Companies in India come in many different shapes and sizes, which means there are just as many different types of companies to choose from when starting your own business. Each one offers their own benefits and disadvantages, so it’s important to understand the differences between them before deciding on one that’s right for you. Here’s an overview of some of the most common types of companies in India, including sole proprietorship, partnership, company limited by shares, company limited by guarantee, and public companies.

Sole Proprietorship Company

This is a traditional business structure which means that it has no legal identity separate from its owner. It’s not a separate entity like a partnership or corporation. Anyone can be a sole proprietor – you don’t need to incorporate, register, or get government approval to operate as one. The main benefit of being an independent contractor is that you are personally responsible for your company’s debts and liabilities, meaning if you run into financial trouble with clients (e.g., don’t get paid for work), you could be forced to declare bankruptcy. However, there are also some disadvantages: you have no protection against lawsuits and personal liability issues may arise. For example, if someone were to get injured on your property while visiting you at home, they could sue both you and your spouse individually. As such, sole proprietorships are only recommended for people who want complete control over their business without having to deal with bureaucracy or paperwork.

Partnership Firm

In partnership firms, there are at least two partners. It could be as small as just 2 partners or a larger number that is required by law. In case of deaths, incapacitation or retirement of any partner, his share has to be sold out and bought by other surviving partners. These are good because they don’t require extra paperwork like registration or filing with government authorities. Only drawback is that it requires more paperwork than a company does for taxation purposes since partnerships follow different rules than companies do when it comes to taxation.

Private Limited Company

A private limited company is a form of incorporated entity (company or corporation) which is owned by its shareholders, who have limited liability. They are set up under Companies Act, 2013. It comes under medium size category (annual turnover Rs 50-100 crore). This form of company is suitable for businesses to quickly grow and expand. A private limited company has two classes of shares: ‘A’ shares with voting rights but no right to income, which are owned by promoters; and ‘B’ shares without voting rights but with right to income, which are held by public.

Public Limited Company

A public limited company (or PLC) is a company whose ownership is demarcated into equal parts by shares. It can sell, transfer or divide its shares among shareholders as per its share holding policy but not below 50% to any single shareholder. This company has a Board of Directors elected by shareholders, who are usually nominated from within and outside of the company depending on skillsets required at different times. A public limited company’s shares are traded on an open market, where they can be purchased or sold with ease and often afford greater liquidity than privately-held stocks. Being held accountable to shareholders may encourage management to make decisions that generate long-term growth for all involved.

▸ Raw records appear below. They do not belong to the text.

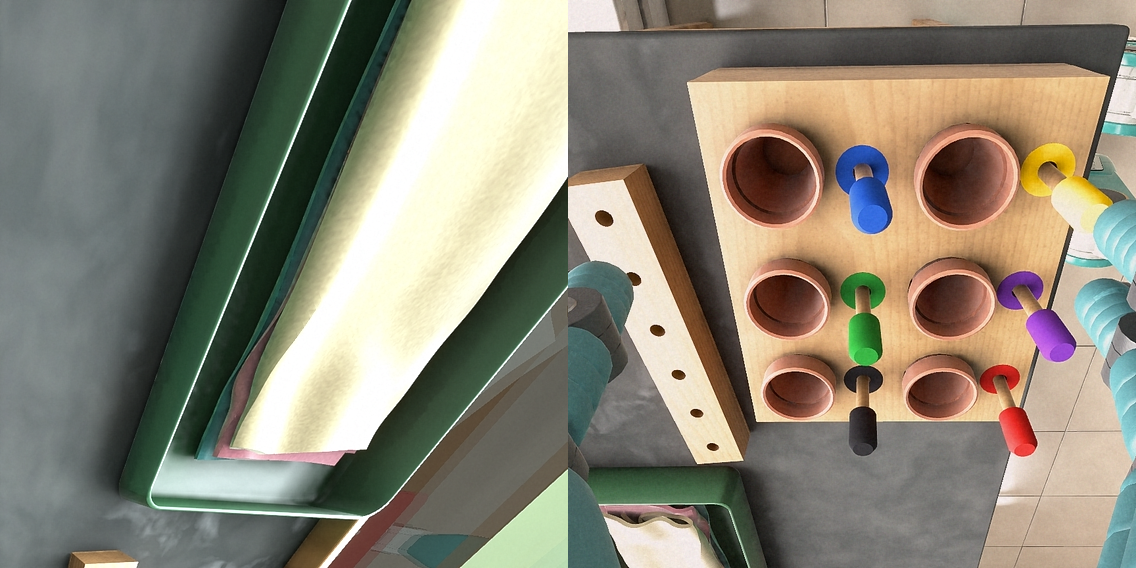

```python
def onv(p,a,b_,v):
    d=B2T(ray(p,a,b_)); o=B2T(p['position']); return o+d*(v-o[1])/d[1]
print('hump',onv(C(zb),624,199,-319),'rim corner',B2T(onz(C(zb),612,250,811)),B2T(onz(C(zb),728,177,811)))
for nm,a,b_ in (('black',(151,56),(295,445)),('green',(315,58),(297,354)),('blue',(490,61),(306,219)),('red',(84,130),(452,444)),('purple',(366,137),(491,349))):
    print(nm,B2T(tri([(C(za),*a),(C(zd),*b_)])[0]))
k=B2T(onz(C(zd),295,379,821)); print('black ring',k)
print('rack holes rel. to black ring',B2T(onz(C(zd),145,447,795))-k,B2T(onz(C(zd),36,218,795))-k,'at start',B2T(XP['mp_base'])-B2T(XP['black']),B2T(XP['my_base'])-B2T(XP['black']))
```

Limited Liability Partnership (LLP)                            

In 2014, about 5% of Indian businesses were limited liability partnerships. These are business structures where a partner is liable for any debts incurred by their company, but these partners can only be sued if they had knowledge of wrongdoing within their company. LLPs are often a good way to start a new business because they require few formalities and come with little government regulation. However, they may not be as suitable for larger businesses with multiple partners or partners who live far apart. If you’re considering starting an LLP, it might be worth looking into how to register an LLP first (see below). While most partnerships can choose to become LLPs without having to go through an official registration process, we’ll detail that process here for completeness.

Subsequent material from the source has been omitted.